Im internationalen Wettbewerb sind somalische Heimspiele immer Auswärtspartien. Kein Team ist bereit, nach Mogadischu zu kommen. Die Nationalmannschaft gehörte bisher immer zu den Schlusslichtern. Doch bei den Arab Games 2011 in Katar gewann sie gleich zweimal, gegen Kuwait und den Gastgeber. "Unser Kampfgeist hat sie überrascht", sagt Suweys.
Sie ist die Größte auf dem Platz, geschmeidig, antrittsstark, lenkt das Spiel, dribbelt, trifft auch aus der Distanz. "Sie ist diszipliniert und arbeitet sehr hart", sagt ihr Trainer Dahir, Leutnant beim somalischen Militär. "Suweys ist die beste Basketballerin Somalias, sie könnte überall auf der Welt spielen." Die Kapitänin hält das Team zusammen, auch im Leben. Als die Flügelspielerin Raho auf dem Weg zum Training von einem Scharfschützen getötet wurde, war es Suweys, die die Mannschaft tröstete und stellvertretend den Leichnam besuchte.
Obwohl sie Basketballprofi ist, wird Suweys nicht bezahlt. Fünf- bis sechsmal die Woche trainiert sie morgens Muskelaufbau, nachmittags mit der Mannschaft. Sie müsste Proteine essen, aber Fleisch kann sie sich nicht leisten. Nicht einmal Joghurt oder Milch. Heute Morgen hat sie ein Fladenbrot gegessen, seither nichts. Am Abend wird es wieder Fladenbrot sein.
Ihre Mutter ist krank und verlässt selten das Haus. Ihre Schwester verkauft Gemüse auf dem Markt. Mit dem wenigen, das sie verdient, bringt sie die Familie durch und unterstützt Suweys. Den Transport zum Training und zu den Spielen muss Suweys bezahlen. Hat sie kein Geld, läuft sie durch eine der gefährlichsten Städte der Welt. Fast täglich töten Scharfschützen, explodieren Autobomben.
Suweys würde gerne zur Schule gehen, dann studieren, Englisch und Mathematik, Lehrerin werden. Und später Coach der Damennationalmannschaft. Doch in Mogadischu gibt es seit Jahren keine staatlichen Schulen, private Einrichtungen verlangen umgerechnet 20 Euro Gebühren im Monat. 95 Prozent aller Kinder und Jugendlichen gehen nicht zur Schule.
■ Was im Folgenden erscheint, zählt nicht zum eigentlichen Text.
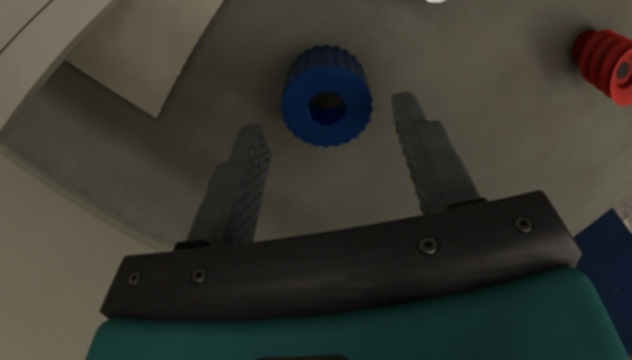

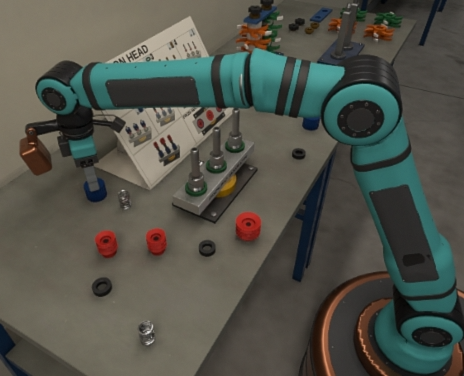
Und da ist noch die Sache mit den Männern. Mit 21 sind die meisten somalischen Frauen verheiratet und haben Kinder. "Kommt nicht infrage", sagt Suweys. "Mein Mann würde sofort sagen: Hör auf zu spielen." Dann leuchtet ihr Handydisplay auf. Und plötzlich erstarrt ihr Gesicht, die Hände zittern, sie bringt kein Wort mehr heraus. Eine SMS: "Wir wissen, wo du bist. Heute wirst du sterben."
Woher nimmt Suweys noch all die Kraft? "Ich will eine Weltklassespielerin werden - und ich werde meinen Traum wahr machen", sagt sie und steckt das Handy weg. "Mein Vater wäre stolz auf mich."